Meet
America's Promise Alliance
April 07, 2008
By Seth Sandronsky
Before
U.S. forces attacked
Iraq
in March 2003, former Secretary of State Colin Powell argued at the U.N. for the
armed removal of Iraqi leader Saddam Hussein, whose weapons of mass destruction
threatened the American people.
Iraq's WMDs have yet to found. But Powell found
a new mission as founding chair of
America's Promise Alliance. USA Today calls it
"a group of foundations, advocacy and non-profit organizations, and corporate
and religious groups focusing on children's education, safety and health." Alma,
Powell's wife, is the current chair of APA, which released an April 1 report on
which students do (not) earn high school diplomas in the
U.S.
The report is titled Cities in
Crisis: A Special Analytic Report on High School Graduation. It found a 17
percent gap in the graduation rates between students at
U.S. urban and suburban high schools.
Christopher B. Swanson of the Editorial Projects in
Education Research
Center wrote the report with data from the federal
Education Dept. The Education
Research Center
gets support from the Bill and Melinda Gates Foundation.

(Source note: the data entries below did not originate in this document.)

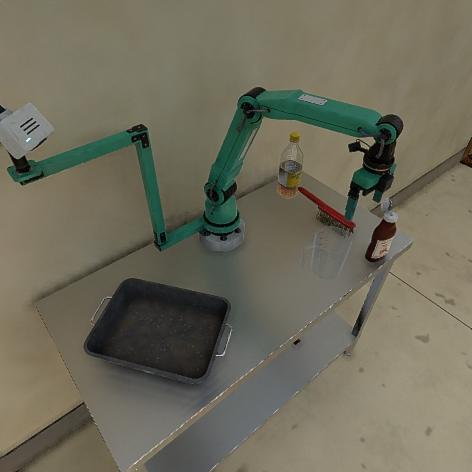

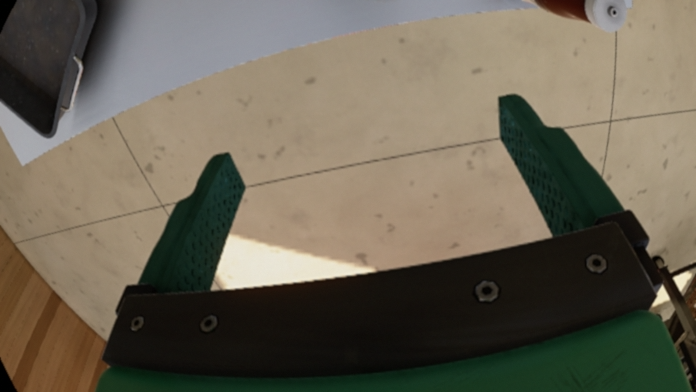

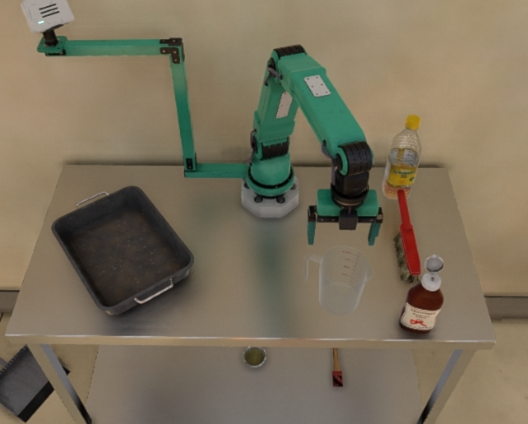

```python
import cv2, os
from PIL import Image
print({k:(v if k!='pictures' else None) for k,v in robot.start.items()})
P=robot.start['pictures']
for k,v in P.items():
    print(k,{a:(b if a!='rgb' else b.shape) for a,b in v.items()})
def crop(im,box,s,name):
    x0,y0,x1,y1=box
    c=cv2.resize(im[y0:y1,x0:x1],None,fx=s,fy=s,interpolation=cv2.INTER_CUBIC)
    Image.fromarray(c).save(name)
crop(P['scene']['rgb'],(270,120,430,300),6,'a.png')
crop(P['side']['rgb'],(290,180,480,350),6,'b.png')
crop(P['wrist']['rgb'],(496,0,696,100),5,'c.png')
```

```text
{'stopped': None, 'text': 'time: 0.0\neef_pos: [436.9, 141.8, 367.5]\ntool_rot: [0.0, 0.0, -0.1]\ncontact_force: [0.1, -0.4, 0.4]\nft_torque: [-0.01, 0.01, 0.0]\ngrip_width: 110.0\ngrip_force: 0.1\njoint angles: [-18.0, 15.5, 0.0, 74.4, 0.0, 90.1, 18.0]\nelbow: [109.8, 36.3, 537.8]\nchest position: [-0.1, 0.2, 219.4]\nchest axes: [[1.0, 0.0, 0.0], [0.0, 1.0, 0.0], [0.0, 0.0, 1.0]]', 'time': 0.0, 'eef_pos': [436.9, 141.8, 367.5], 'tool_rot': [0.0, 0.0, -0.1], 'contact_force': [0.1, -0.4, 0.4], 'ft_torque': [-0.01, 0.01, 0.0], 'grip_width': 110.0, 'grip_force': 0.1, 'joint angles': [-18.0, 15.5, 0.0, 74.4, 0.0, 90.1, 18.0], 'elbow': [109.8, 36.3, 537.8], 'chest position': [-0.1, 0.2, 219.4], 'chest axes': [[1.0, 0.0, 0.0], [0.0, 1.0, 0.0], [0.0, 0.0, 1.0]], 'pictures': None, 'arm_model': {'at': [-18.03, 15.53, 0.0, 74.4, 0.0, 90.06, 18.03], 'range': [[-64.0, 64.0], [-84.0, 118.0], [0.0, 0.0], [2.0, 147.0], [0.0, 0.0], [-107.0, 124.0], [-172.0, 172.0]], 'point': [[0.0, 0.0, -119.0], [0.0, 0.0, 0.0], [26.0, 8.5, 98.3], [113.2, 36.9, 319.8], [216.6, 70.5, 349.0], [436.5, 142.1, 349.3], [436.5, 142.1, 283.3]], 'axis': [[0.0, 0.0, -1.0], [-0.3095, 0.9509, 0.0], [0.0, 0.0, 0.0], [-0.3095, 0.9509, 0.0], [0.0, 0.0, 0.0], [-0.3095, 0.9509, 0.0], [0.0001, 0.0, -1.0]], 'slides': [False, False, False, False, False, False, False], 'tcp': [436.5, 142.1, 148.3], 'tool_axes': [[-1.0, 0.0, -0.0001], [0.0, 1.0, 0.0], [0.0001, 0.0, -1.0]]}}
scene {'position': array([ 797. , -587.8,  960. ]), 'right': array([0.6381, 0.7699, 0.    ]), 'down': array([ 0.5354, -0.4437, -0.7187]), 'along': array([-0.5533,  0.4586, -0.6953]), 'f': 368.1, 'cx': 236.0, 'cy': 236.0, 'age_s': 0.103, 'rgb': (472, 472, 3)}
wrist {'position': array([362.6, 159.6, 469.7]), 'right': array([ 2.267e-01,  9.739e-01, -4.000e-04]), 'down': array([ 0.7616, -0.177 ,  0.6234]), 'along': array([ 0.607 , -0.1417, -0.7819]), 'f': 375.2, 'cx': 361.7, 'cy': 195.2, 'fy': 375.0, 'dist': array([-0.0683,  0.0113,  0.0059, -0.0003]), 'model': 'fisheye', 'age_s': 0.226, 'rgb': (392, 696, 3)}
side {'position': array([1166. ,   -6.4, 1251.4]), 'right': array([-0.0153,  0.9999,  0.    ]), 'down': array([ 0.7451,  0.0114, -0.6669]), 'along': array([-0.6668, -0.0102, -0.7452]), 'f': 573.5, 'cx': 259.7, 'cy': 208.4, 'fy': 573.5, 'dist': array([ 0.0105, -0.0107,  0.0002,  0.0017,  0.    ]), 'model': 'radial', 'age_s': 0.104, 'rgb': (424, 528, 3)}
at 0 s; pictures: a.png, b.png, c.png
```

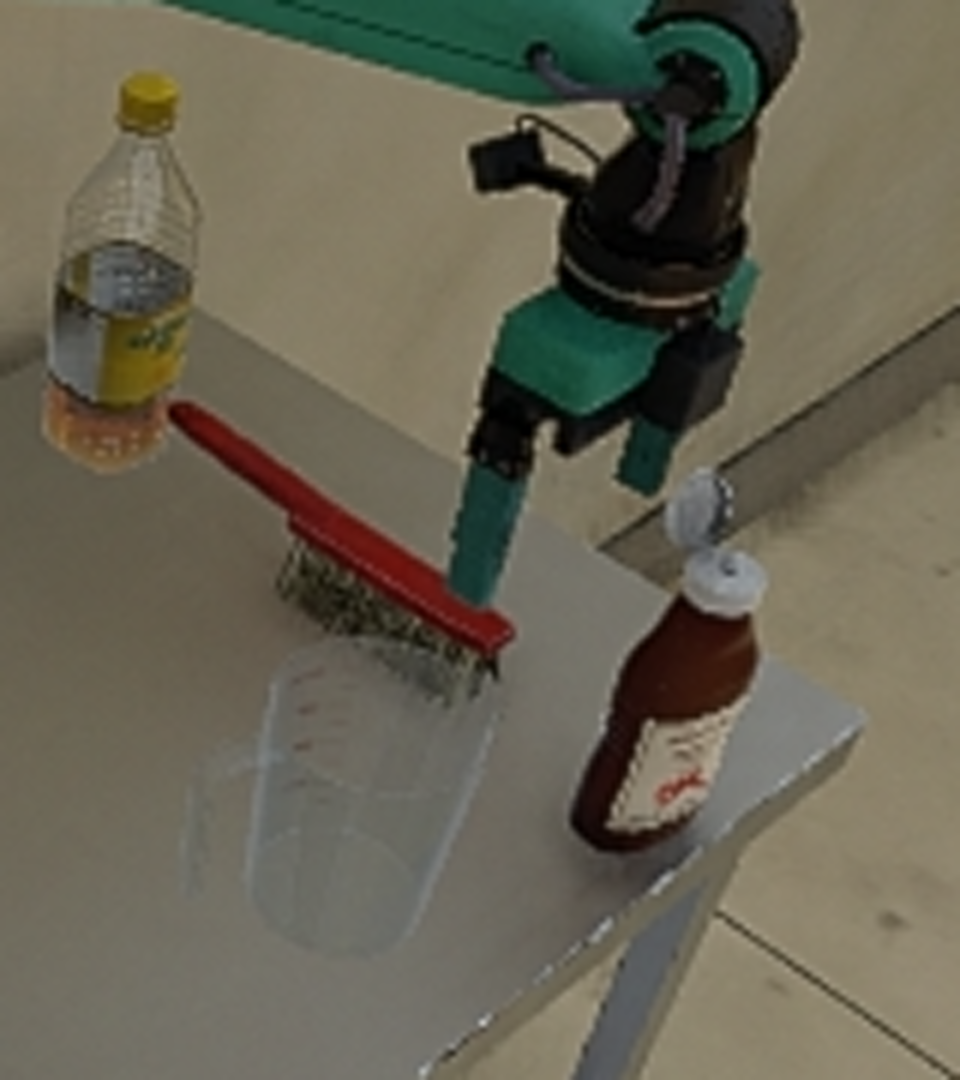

The foundation's largesse is due in
no small part to the support Gates gets from the federal government: the
copyright monopolies it grants to Microsoft software. This is no case of the
market magic. To the contrary, this is a government policy of intervention for a
multi-billionaire and his U.S.-based global corporation.

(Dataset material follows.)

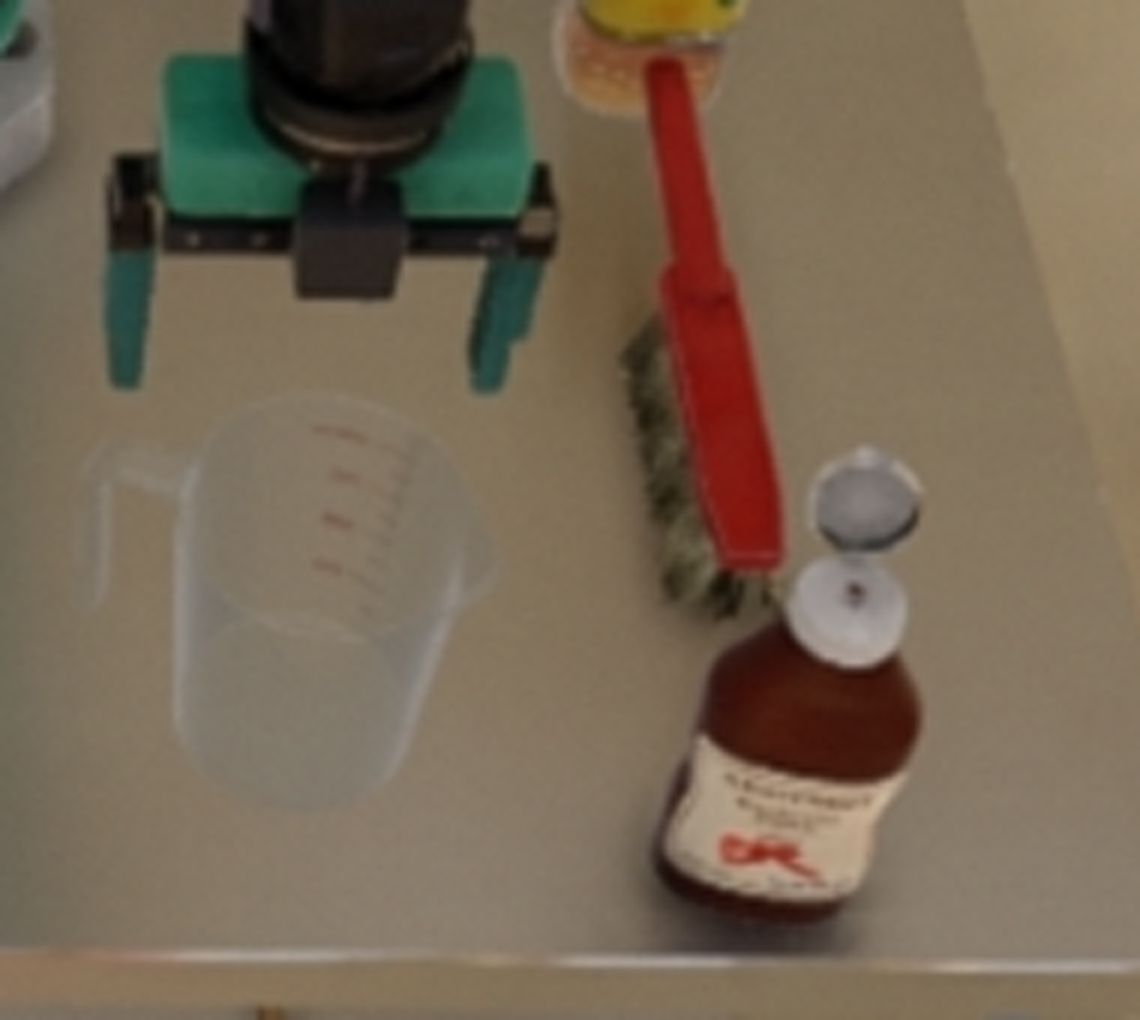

Returning to the APA report, it
details the geography of the nation's high school graduation rates for
2003-2004. U.S. cities such
as Columbus, Cleveland,
New York, Philadelphia,
Indianapolis and Chicago
have some of the biggest gaps in graduation rates between urban and suburban
high schools.
It is worth noting that these
U.S.
cities have lost vast numbers of unionized factory jobs. This fall-off in
high-wage employment has had many negative effects. One is the weakening of the
local property tax base that partly funds public schools. The decline of
private-sector union employment drags down wages of non-union workers.
The trend of manufacturing job losses
flows from so-called "free-market" trade policies. They put American workers who
lack a college degree, the majority of the U.S.

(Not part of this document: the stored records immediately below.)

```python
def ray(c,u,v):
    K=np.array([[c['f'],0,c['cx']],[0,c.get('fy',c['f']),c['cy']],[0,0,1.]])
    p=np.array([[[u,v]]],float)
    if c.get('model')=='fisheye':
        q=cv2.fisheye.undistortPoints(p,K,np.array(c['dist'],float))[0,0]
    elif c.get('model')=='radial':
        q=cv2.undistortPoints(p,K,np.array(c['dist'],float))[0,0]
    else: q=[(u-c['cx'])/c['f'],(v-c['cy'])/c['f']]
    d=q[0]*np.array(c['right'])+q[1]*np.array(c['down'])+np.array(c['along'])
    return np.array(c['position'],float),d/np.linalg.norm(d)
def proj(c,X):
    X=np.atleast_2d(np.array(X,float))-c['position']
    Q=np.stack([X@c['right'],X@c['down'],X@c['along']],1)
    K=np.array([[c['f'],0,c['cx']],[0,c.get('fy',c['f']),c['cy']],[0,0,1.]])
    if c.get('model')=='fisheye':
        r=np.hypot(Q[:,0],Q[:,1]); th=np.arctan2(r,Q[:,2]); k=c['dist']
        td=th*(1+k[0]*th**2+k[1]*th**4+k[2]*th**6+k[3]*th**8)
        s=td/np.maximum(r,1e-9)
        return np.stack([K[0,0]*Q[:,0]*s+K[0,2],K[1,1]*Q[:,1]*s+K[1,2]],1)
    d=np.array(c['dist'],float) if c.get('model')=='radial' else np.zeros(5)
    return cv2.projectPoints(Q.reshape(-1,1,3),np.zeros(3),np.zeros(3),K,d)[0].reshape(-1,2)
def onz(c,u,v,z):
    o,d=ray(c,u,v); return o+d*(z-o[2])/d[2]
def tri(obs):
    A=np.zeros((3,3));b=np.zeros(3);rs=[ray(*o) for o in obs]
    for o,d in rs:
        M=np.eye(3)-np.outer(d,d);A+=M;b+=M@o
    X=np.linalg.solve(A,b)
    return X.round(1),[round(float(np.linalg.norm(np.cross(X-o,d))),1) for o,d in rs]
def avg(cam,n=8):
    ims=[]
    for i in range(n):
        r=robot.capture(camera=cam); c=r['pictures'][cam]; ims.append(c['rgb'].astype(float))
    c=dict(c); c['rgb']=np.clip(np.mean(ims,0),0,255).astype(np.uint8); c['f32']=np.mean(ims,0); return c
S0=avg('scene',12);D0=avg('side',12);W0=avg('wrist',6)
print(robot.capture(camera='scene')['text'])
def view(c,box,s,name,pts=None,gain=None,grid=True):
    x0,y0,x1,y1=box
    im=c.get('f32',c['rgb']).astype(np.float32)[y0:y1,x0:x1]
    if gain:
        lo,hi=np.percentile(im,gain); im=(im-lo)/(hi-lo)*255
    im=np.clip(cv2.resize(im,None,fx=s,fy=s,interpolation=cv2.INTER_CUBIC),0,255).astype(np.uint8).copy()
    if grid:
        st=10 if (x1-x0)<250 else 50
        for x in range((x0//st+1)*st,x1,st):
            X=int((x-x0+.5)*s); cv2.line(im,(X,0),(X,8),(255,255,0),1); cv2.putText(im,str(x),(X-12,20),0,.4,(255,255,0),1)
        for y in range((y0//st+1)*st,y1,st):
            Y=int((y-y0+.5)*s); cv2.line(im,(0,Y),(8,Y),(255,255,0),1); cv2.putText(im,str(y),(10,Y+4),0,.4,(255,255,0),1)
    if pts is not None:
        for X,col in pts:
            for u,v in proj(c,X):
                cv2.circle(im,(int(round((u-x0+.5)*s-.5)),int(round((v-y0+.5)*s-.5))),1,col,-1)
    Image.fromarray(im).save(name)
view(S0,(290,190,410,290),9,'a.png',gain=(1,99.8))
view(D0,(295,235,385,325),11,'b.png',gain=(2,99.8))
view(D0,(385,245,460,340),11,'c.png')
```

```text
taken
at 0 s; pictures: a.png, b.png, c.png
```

work force, into direct job market competition with their much lower-paid
counterparts overseas, according to economist Dean Baker, co-director of the
Center for Economic and Policy Research in
Washington, D.C.
Such a bipartisan trade policy, in
turn, has spawned harsh prison sentencing laws. In this way, that part of the
U.S.
work force which private industry no longer needs for wealth-creation gets
locked down. They are out of sight and mind for the most part, brought out for
the political theatre of new "tough on crime" laws as elections draw near.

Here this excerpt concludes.